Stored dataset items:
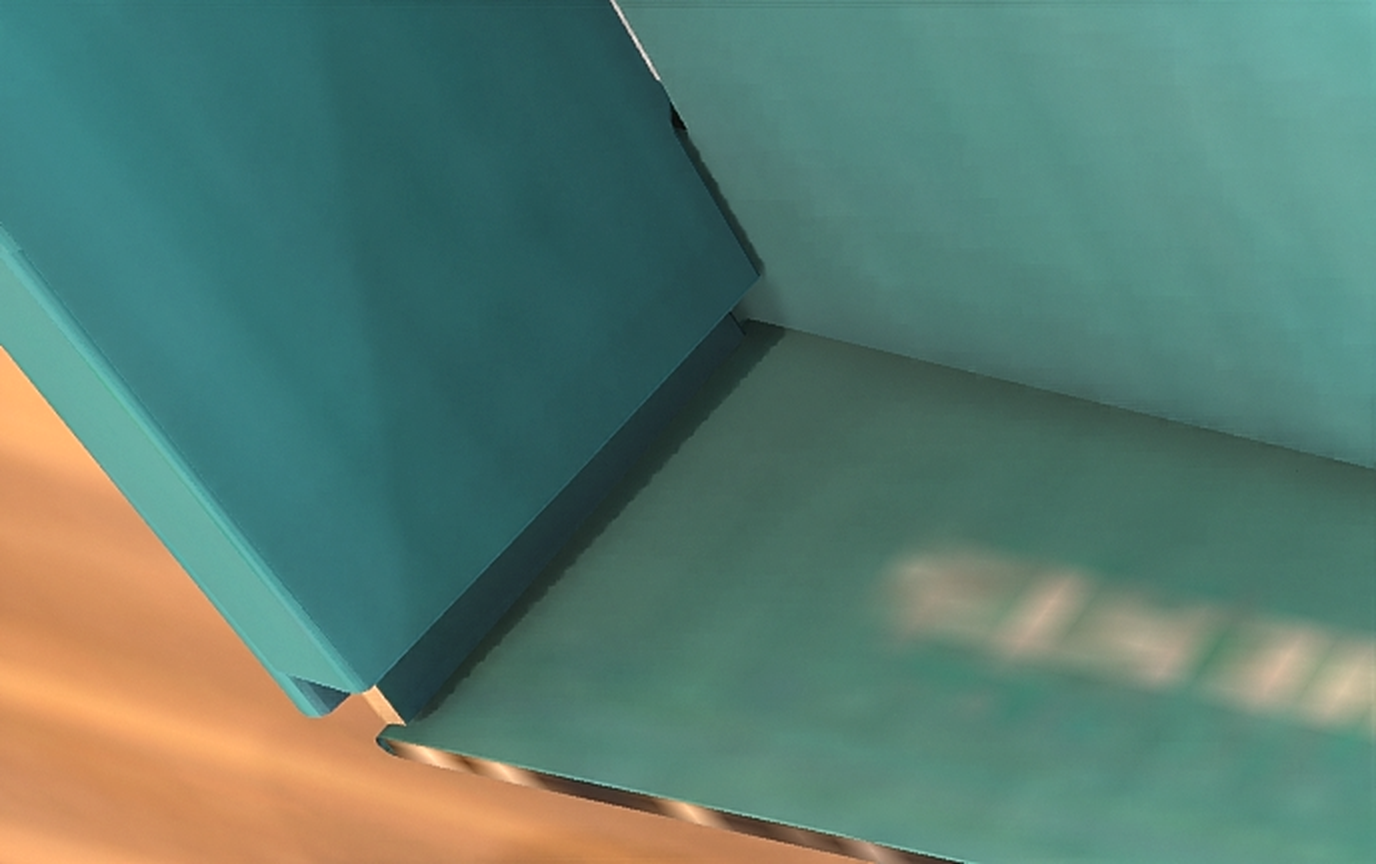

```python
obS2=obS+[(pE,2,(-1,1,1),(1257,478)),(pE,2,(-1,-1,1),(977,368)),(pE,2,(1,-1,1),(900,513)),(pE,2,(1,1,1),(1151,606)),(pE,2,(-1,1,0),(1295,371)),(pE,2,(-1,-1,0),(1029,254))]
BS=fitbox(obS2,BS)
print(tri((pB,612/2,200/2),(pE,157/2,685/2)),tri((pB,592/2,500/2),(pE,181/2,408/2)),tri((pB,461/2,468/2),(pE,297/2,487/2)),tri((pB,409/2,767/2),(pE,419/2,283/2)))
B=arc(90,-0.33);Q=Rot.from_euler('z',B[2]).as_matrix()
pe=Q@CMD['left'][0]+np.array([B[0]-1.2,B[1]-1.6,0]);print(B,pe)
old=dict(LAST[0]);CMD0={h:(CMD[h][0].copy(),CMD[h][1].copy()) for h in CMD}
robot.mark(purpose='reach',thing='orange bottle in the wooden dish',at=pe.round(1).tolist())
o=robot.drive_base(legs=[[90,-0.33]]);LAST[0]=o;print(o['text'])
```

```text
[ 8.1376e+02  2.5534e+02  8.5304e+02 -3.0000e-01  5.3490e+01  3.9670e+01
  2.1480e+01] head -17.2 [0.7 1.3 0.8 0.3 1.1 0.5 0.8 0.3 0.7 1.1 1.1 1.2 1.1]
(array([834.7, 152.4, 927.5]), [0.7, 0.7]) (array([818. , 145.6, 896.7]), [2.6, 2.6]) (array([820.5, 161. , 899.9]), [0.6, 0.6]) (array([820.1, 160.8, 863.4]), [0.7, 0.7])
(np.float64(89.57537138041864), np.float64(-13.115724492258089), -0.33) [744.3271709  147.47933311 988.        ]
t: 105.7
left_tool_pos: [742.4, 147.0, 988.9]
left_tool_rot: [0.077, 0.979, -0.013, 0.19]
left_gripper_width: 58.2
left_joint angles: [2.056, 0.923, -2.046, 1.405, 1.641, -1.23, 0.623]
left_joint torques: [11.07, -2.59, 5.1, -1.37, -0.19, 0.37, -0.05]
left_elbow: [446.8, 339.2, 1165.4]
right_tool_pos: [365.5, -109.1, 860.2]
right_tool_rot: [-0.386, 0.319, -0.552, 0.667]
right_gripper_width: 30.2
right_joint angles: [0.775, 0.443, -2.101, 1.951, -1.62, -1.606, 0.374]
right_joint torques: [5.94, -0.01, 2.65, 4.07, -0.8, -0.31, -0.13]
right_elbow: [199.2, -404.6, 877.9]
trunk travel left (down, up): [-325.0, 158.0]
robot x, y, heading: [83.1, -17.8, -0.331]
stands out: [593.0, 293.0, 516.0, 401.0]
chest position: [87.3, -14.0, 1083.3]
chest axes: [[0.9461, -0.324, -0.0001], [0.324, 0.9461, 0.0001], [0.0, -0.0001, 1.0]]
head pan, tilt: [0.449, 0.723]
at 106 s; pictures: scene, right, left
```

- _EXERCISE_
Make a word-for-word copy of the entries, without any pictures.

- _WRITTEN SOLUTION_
```python
obS2=obS+[(pE,2,(-1,1,1),(1257,478)),(pE,2,(-1,-1,1),(977,368)),(pE,2,(1,-1,1),(900,513)),(pE,2,(1,1,1),(1151,606)),(pE,2,(-1,1,0),(1295,371)),(pE,2,(-1,-1,0),(1029,254))]
BS=fitbox(obS2,BS)
print(tri((pB,612/2,200/2),(pE,157/2,685/2)),tri((pB,592/2,500/2),(pE,181/2,408/2)),tri((pB,461/2,468/2),(pE,297/2,487/2)),tri((pB,409/2,767/2),(pE,419/2,283/2)))
B=arc(90,-0.33);Q=Rot.from_euler('z',B[2]).as_matrix()
pe=Q@CMD['left'][0]+np.array([B[0]-1.2,B[1]-1.6,0]);print(B,pe)
old=dict(LAST[0]);CMD0={h:(CMD[h][0].copy(),CMD[h][1].copy()) for h in CMD}
robot.mark(purpose='reach',thing='orange bottle in the wooden dish',at=pe.round(1).tolist())
o=robot.drive_base(legs=[[90,-0.33]]);LAST[0]=o;print(o['text'])
```

```text
[ 8.1376e+02  2.5534e+02  8.5304e+02 -3.0000e-01  5.3490e+01  3.9670e+01
  2.1480e+01] head -17.2 [0.7 1.3 0.8 0.3 1.1 0.5 0.8 0.3 0.7 1.1 1.1 1.2 1.1]
(array([834.7, 152.4, 927.5]), [0.7, 0.7]) (array([818. , 145.6, 896.7]), [2.6, 2.6]) (array([820.5, 161. , 899.9]), [0.6, 0.6]) (array([820.1, 160.8, 863.4]), [0.7, 0.7])
(np.float64(89.57537138041864), np.float64(-13.115724492258089), -0.33) [744.3271709  147.47933311 988.        ]
t: 105.7
left_tool_pos: [742.4, 147.0, 988.9]
left_tool_rot: [0.077, 0.979, -0.013, 0.19]
left_gripper_width: 58.2
left_joint angles: [2.056, 0.923, -2.046, 1.405, 1.641, -1.23, 0.623]
left_joint torques: [11.07, -2.59, 5.1, -1.37, -0.19, 0.37, -0.05]
left_elbow: [446.8, 339.2, 1165.4]
right_tool_pos: [365.5, -109.1, 860.2]
right_tool_rot: [-0.386, 0.319, -0.552, 0.667]
right_gripper_width: 30.2
right_joint angles: [0.775, 0.443, -2.101, 1.951, -1.62, -1.606, 0.374]
right_joint torques: [5.94, -0.01, 2.65, 4.07, -0.8, -0.31, -0.13]
right_elbow: [199.2, -404.6, 877.9]
trunk travel left (down, up): [-325.0, 158.0]
robot x, y, heading: [83.1, -17.8, -0.331]
stands out: [593.0, 293.0, 516.0, 401.0]
chest position: [87.3, -14.0, 1083.3]
chest axes: [[0.9461, -0.324, -0.0001], [0.324, 0.9461, 0.0001], [0.0, -0.0001, 1.0]]
head pan, tilt: [0.449, 0.723]
at 106 s; pictures: scene, right, left
```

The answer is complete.